Es ist bezeichnend, dass CDU-Chefin Annegret Kramp-Karrenbauer relativ neutral auf den Sieg der ÖVP reagierte. „Herzlichen Glückwunsch an die Freunde der Volkspartei und Sebastian Kurz zu diesem historischen Wahlsieg!“, twitterte sie. Kramp-Karrenbauer dürfte bewusst sein, dass es nicht ausreichen wird, wenn die CDU sich nun die ÖVP zum Vorbild nimmt. Die CDU kann vielleicht Methoden von Kurz übernehmen, aber deshalb wird aus ihr, Kramp-Karrenbauer, auch kein 33 Jahre alter Mann.

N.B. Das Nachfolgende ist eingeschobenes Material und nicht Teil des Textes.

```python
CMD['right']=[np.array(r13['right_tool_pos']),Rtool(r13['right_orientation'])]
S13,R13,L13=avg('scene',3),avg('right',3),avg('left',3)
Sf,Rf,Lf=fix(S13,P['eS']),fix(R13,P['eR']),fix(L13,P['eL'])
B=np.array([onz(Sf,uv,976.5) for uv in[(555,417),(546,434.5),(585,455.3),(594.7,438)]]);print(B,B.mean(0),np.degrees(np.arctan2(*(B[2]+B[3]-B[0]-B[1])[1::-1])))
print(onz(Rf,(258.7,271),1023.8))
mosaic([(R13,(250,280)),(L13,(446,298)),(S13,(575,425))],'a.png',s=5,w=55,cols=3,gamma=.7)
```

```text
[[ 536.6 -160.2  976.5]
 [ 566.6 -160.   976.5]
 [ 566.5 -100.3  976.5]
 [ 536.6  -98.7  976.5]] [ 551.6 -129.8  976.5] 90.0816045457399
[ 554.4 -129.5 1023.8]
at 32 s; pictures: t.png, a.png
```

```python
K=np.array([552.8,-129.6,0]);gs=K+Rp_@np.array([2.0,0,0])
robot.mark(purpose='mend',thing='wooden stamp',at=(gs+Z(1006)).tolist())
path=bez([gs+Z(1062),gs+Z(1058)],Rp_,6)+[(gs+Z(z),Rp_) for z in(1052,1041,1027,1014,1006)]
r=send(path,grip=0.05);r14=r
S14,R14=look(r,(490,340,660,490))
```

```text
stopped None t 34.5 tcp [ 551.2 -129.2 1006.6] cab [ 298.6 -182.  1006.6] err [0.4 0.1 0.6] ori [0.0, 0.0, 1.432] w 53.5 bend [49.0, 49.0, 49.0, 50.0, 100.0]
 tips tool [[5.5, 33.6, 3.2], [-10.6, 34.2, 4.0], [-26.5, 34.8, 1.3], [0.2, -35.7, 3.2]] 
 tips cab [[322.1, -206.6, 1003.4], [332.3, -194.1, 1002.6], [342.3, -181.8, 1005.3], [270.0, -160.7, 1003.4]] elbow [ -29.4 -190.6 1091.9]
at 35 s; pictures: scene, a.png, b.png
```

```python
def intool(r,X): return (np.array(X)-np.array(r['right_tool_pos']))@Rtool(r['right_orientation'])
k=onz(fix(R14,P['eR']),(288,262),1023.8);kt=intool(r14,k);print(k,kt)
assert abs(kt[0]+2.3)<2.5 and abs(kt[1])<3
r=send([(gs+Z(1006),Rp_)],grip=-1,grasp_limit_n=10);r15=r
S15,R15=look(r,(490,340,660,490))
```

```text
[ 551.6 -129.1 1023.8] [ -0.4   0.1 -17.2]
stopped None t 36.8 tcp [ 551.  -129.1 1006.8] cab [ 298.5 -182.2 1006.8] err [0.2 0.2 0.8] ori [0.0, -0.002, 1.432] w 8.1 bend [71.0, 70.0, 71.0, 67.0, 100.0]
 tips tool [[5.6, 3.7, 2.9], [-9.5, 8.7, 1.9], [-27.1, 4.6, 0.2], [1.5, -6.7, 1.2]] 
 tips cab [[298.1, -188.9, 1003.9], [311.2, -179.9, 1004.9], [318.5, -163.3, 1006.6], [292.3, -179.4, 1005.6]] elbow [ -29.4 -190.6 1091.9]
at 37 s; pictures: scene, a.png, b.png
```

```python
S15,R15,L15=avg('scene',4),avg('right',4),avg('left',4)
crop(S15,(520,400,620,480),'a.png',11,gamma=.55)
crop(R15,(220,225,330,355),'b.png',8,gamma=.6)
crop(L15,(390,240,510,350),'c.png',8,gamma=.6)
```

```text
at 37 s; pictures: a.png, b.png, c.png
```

Was aber, wenn die Union nicht nur Kurz’ Strategie kopieren will, sondern auch ihn selbst? Kramp-Karrenbauers Konkurrent um das Amt des Parteichefs, Jens Spahn, käme das sicher zupass. Sollten der CDU-Chefin weitere Fehler unterlaufen und sollte ihre Beliebtheit weiter leiden, könnte der Sieg des Österreichers ihm helfen.
Einstweilen hat die CDU zu tun, seine Strategie, etwa die „klare Sprache“, zu lernen. Am Montag kündigte Ziemiak eine neue Kommunikationsstrategie an. Wie sie, die offensichtlich eine Reaktion auf die Pannen im Zusammenhang mit dem Anti-CDU-Video des YouTubers Rezo ist, aussieht, sagte er allerdings nicht. Nachfragen hätten das Rätsel lösen können, doch nach vier Wortmeldungen blockte der CDU-Sprecher weitere bereits ab. Bis dahin war es nur um Österreich und die beiden Leitanträge für den Parteitag Ende November gegangen.
Diese ließ die Partei – ganz klassisch – vor den Gremiensitzungen an einige Medien durchsickern. In einem Antrag zur „Sozialen Marktwirtschaft von morgen“ bekennt sich die CDU dazu, Steuern und Abgaben zu senken. Sie will den Solidaritätszuschlag vollständig abschaffen und den Einkommensbetrag, ab welchem der Spitzensteuersatz von 42 Prozent fällig wird, anheben. Die Beiträge zur Arbeitslosenversicherung sollen sinken, die Werbungskostenpauschale für Steuerzahler steigen.
Was die „klare Sprache“ betrifft, sind die beiden Leitanträge verbesserungsfähig. Der zweite ist überschrieben mit: „Digitalcharta Innovationsplattform: D. Verteilte Systeme und offene Schnittstellen für die digitale Zukunft“. Das spricht nur Spezialisten an.
Bei der Lektüre des Antrags zur Marktwirtschaft, der sich mit Nachhaltigkeit, Ressourcenschonung und Klimaschutz beschäftigt, braucht der Leser ebenfalls Fantasie. So heißt es etwa: „Wenn ein marktgerechter Preis international nicht zügig umgesetzt werden kann, sind Grenzausgleichsmaßnahmen zu prüfen und unter Umständen bei Verhandlungen künftiger Handelsabkommen zu berücksichtigen.“
Die CDU will also über Importzölle für Produkte ohne CO2-Preis nachdenken. Sie sagt es nur nicht. Ist das schon die Sprache jener „modernen Kampagne“, die die CDU von Sebastian Kurz gelernt hat?